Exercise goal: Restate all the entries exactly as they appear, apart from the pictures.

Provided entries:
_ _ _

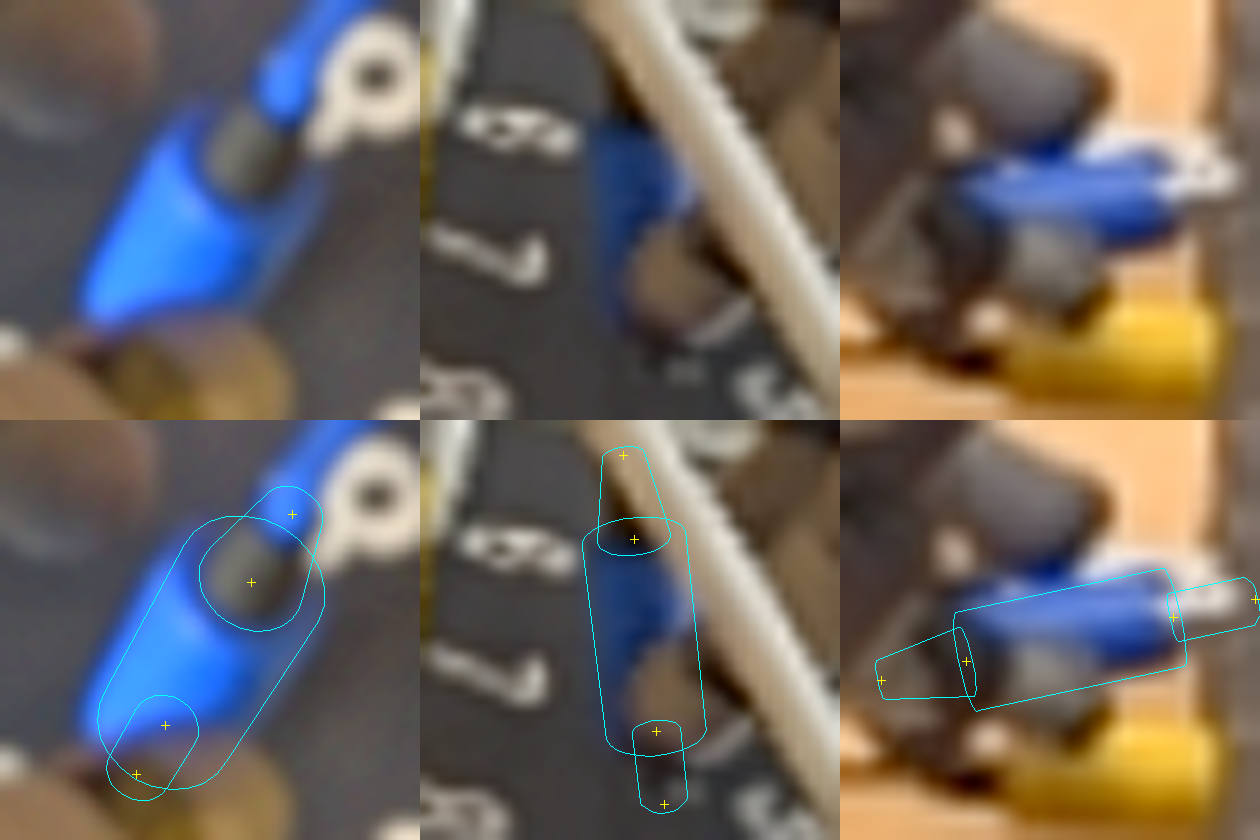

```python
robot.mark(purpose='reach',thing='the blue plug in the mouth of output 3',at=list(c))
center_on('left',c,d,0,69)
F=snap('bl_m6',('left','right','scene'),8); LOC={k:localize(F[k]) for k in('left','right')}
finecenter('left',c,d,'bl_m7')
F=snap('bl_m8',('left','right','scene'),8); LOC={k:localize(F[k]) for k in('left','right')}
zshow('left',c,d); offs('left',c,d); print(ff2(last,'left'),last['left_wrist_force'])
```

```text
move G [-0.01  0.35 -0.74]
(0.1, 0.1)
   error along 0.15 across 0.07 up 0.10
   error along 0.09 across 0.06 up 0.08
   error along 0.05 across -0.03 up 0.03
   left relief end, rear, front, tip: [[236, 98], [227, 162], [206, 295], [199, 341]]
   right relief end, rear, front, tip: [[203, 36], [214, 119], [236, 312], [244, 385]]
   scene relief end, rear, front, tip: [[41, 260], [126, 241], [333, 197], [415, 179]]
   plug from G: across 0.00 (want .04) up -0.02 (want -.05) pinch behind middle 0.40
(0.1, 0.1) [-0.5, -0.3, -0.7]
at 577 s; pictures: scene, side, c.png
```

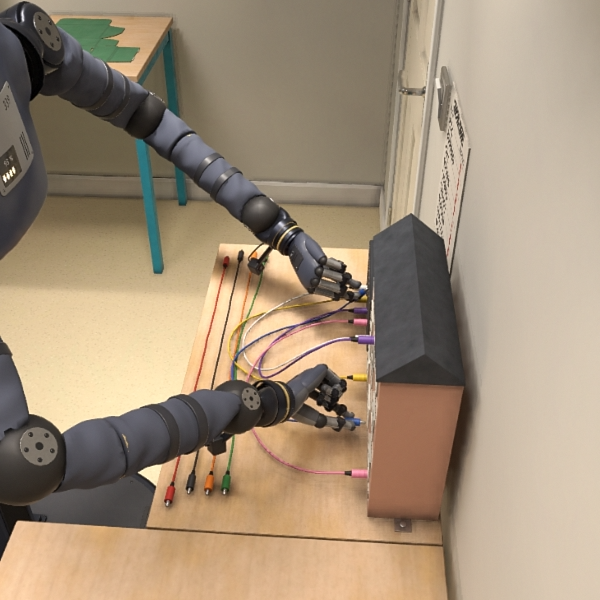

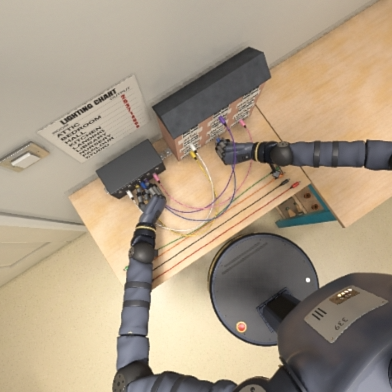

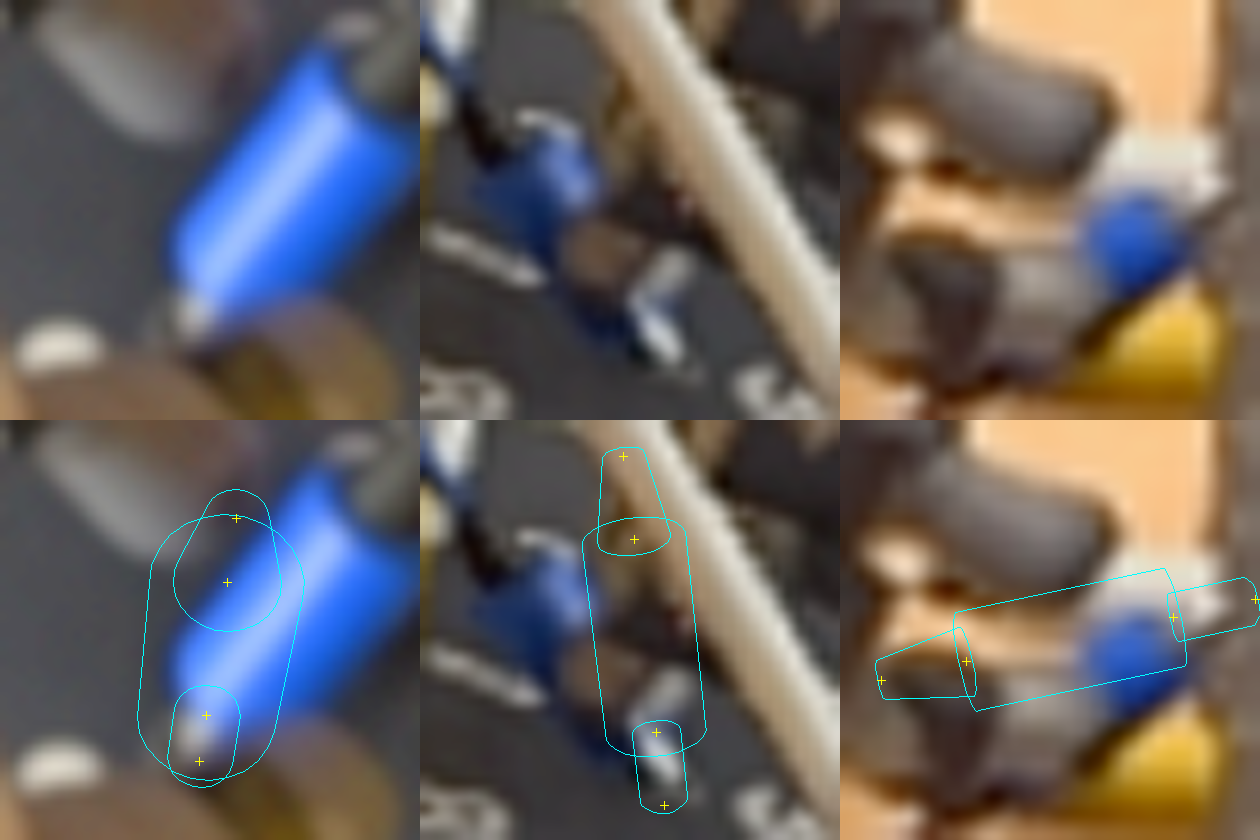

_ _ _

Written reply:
```python
robot.mark(purpose='reach',thing='the blue plug in the mouth of output 3',at=list(c))
center_on('left',c,d,0,69)
F=snap('bl_m6',('left','right','scene'),8); LOC={k:localize(F[k]) for k in('left','right')}
finecenter('left',c,d,'bl_m7')
F=snap('bl_m8',('left','right','scene'),8); LOC={k:localize(F[k]) for k in('left','right')}
zshow('left',c,d); offs('left',c,d); print(ff2(last,'left'),last['left_wrist_force'])
```

```text
move G [-0.01  0.35 -0.74]
(0.1, 0.1)
   error along 0.15 across 0.07 up 0.10
   error along 0.09 across 0.06 up 0.08
   error along 0.05 across -0.03 up 0.03
   left relief end, rear, front, tip: [[236, 98], [227, 162], [206, 295], [199, 341]]
   right relief end, rear, front, tip: [[203, 36], [214, 119], [236, 312], [244, 385]]
   scene relief end, rear, front, tip: [[41, 260], [126, 241], [333, 197], [415, 179]]
   plug from G: across 0.00 (want .04) up -0.02 (want -.05) pinch behind middle 0.40
(0.1, 0.1) [-0.5, -0.3, -0.7]
at 577 s; pictures: scene, side, c.png
```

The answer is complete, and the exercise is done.